Je crois savoir, du reste, qu'utilisant les procédures prévues par la loi P.M.L., M. le Maire du 11e arrondissement a saisi l'autorité compétente de ce différend. Alors pourquoi vous étonnez-vous de ne pas avoir reçu de réponse soit de M. DOMINATI, soit de moi-même ? Ce n'est pas de M. DOMINATI ou de moi que va vous venir la réponse. Elle va vous venir du Préfet, et si vous avez quelqu'un à relancer, relancez donc le Préfet. C'est la procédure prévue par la loi P.M.L., je n'y peux rien, Madame.
S'agissant de la seconde intervention de M. DAGNAUD, je ne veux pas me répéter sur le problème de fond, mais quand j'entends M. DAGNAUD parler de légalité et que je l'entends m'expliquer que le Conseil du 19e arrondissement a voté un budget, comme un grand, eh oui, je ne sais pas ce que vous faites de la légalité, Monsieur, dans ce cas-là.
Où trouvez-vous le fondement légal à faire voter un budget par le Conseil du 19e arrondissement ? Il faudra que vous m'expliquiez cela. Cela va être trapu comme explication !
En fait, vous avez voulu de la transparence, et c'est tout à fait clair et tout à fait transparent, votre système. C'est tout à fait clair et transparent dans la mesure où c'est vous qui votez les dépenses et nous qui votons les recettes, en quelque sorte. C'est cela, la manière dont vous concevez le partage du travail.
Alors, écoutez, ne nous prenez pas pour plus naïfs que nous ne sommes, tout de même, Monsieur DAGNAUD ! Gardez votre état ou votre pseudo-état spécial voté comme un grand par le Conseil du 19e arrondissement ; nous lui donnerons la destination qu'il mérite !

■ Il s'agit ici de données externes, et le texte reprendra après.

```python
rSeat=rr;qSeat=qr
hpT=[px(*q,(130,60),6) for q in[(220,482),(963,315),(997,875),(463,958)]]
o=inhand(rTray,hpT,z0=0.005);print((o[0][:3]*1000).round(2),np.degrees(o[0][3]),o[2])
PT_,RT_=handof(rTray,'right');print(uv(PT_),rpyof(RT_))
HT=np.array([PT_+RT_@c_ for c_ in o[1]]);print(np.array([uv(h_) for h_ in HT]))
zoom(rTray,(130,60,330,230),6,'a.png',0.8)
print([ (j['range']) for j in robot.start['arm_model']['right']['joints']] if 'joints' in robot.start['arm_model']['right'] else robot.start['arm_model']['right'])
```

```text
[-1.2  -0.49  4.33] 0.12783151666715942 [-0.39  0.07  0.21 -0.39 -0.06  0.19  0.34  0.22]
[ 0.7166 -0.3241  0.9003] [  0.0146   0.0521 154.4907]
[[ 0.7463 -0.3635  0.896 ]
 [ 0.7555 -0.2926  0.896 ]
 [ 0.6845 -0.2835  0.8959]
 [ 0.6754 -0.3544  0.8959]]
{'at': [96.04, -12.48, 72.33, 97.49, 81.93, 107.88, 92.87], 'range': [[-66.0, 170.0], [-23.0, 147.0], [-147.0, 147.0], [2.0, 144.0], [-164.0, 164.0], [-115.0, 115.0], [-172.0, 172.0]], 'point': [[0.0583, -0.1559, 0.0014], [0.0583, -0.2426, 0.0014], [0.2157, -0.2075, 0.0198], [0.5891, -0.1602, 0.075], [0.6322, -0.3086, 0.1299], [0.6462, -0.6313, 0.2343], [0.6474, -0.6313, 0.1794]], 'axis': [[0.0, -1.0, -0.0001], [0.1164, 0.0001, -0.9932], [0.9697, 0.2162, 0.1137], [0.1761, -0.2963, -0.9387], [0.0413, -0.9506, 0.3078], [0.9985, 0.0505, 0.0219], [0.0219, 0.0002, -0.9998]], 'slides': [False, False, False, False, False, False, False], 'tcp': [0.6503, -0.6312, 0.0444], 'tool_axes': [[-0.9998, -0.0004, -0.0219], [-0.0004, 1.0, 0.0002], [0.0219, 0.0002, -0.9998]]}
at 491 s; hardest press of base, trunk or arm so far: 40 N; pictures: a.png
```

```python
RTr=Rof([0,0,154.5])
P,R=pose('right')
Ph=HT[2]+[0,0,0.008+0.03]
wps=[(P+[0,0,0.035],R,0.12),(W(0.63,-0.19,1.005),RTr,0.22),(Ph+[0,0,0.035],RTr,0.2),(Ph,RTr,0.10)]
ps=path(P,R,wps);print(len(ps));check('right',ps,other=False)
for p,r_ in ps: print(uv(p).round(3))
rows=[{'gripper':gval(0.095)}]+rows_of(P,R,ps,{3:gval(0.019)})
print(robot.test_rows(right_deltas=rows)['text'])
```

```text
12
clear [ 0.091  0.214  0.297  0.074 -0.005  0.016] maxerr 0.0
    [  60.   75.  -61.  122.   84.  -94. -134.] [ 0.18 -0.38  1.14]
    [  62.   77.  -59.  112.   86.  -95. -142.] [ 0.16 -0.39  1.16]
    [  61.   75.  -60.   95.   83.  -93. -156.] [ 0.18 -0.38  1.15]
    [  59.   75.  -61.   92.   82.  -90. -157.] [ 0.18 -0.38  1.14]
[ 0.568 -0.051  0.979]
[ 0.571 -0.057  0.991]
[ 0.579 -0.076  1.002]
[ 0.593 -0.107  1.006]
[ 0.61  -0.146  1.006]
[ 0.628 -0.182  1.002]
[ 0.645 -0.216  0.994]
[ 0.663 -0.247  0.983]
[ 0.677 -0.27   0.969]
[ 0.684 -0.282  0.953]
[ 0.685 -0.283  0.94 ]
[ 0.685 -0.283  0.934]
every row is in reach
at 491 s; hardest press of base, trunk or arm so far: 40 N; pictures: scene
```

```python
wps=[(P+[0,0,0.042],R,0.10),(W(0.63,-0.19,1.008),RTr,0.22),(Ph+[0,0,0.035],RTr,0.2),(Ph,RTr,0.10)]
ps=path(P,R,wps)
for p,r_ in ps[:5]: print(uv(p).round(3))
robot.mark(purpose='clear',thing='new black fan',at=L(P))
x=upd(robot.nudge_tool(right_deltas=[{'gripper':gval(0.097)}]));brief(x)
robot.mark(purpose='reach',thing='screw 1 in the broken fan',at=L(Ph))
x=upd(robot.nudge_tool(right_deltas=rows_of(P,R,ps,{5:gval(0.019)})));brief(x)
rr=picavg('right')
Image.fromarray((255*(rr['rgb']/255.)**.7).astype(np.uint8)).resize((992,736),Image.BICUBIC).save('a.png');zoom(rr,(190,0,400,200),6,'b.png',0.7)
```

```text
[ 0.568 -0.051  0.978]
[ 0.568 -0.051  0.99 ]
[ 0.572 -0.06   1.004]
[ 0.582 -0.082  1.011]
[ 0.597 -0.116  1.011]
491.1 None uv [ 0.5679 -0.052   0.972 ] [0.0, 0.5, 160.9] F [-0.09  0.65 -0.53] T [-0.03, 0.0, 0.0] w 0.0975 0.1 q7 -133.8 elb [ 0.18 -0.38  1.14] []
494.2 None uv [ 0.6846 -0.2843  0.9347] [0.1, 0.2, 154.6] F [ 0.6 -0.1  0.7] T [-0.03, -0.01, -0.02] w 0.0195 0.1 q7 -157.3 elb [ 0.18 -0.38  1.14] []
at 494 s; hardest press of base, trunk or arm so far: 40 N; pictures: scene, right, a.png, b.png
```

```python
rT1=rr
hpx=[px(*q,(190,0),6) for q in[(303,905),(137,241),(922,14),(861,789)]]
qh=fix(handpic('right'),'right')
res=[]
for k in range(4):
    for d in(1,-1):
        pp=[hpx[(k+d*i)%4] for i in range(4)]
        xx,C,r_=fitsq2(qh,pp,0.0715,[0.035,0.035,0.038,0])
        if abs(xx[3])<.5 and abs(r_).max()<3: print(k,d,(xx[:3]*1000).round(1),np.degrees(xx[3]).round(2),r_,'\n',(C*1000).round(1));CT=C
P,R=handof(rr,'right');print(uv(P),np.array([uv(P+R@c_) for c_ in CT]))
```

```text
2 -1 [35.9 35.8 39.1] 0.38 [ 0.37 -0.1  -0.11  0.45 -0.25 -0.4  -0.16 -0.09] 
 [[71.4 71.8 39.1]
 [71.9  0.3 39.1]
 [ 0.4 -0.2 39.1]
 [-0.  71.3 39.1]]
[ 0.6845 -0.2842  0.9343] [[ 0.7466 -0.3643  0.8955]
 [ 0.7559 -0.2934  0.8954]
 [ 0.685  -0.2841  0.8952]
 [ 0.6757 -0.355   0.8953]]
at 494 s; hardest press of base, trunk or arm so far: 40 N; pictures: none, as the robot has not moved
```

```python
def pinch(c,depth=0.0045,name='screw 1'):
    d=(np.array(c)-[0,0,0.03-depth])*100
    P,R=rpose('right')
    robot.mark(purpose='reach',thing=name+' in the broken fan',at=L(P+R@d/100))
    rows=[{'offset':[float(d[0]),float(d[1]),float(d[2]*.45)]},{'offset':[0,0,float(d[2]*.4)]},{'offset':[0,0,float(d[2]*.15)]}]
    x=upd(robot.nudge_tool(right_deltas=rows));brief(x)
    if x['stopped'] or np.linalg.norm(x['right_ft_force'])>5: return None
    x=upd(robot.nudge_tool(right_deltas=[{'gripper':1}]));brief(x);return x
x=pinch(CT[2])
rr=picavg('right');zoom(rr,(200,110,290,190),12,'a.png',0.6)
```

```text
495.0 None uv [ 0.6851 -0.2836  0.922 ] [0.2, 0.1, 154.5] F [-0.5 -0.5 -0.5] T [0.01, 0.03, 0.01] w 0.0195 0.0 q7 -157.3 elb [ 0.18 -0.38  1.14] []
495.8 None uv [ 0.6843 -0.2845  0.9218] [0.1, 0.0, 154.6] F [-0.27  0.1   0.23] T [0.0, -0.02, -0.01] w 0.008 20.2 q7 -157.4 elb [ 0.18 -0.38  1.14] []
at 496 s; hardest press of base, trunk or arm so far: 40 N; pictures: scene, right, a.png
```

M. François DAGNAUD.- Monsieur le Maire...

M. Jean-François LEGARET, adjoint, président.- M. DAGNAUD, rapidement, s'il vous plaît.

M. François DAGNAUD.- Rapidement. J'apprécie à leur juste valeur la rugosité des propos de M. CABANA. Nous y sommes habitués. Cela dit, j'aurais préféré entendre une argumentation sur le fond aux propos avancés aussi bien par Mme CAPELLE que par moi-même et de cela, je n'ai pas entendu parler, je le regrette.

M. Jean-François LEGARET, adjoint, président.- Quant à la référence légale...

M. François DAGNAUD.- Article 2511-45 du Code général des collectivités territoriales.

M. Jean-François LEGARET, adjoint, président.- Si je peux me permettre de soumettre à votre réflexion une formule que je trouve très belle, c'est celle de la circulaire du 7 avril 1983, signée Gaston Deferre, qui est le commentaire de l'article 27 de la loi P.M.L. : "La loi prévoit une procédure d'établissement de ces états spéciaux qui permet de garantir la liberté d'action des conseils d'arrondissement sans qu'il soit porté atteinte à l'unité budgétaire". Je crois que tout est dit.
Je mets aux voix, à main levée, le projet de délibération D. 862.
Qui est pour ?
Contre ?
Abstentions ?
Le projet de délibération est adopté à la majorité, les groupes socialiste et apparentés, communiste, du Mouvement des citoyens, Mme BILLARD et M. BLET ayant voté contre, Mme SCHNEITER s'étant abstenue, MM. DUMAIT, MESMIN et Mme TAFFIN n'ayant pas pris part au vote. (1996, D. 862).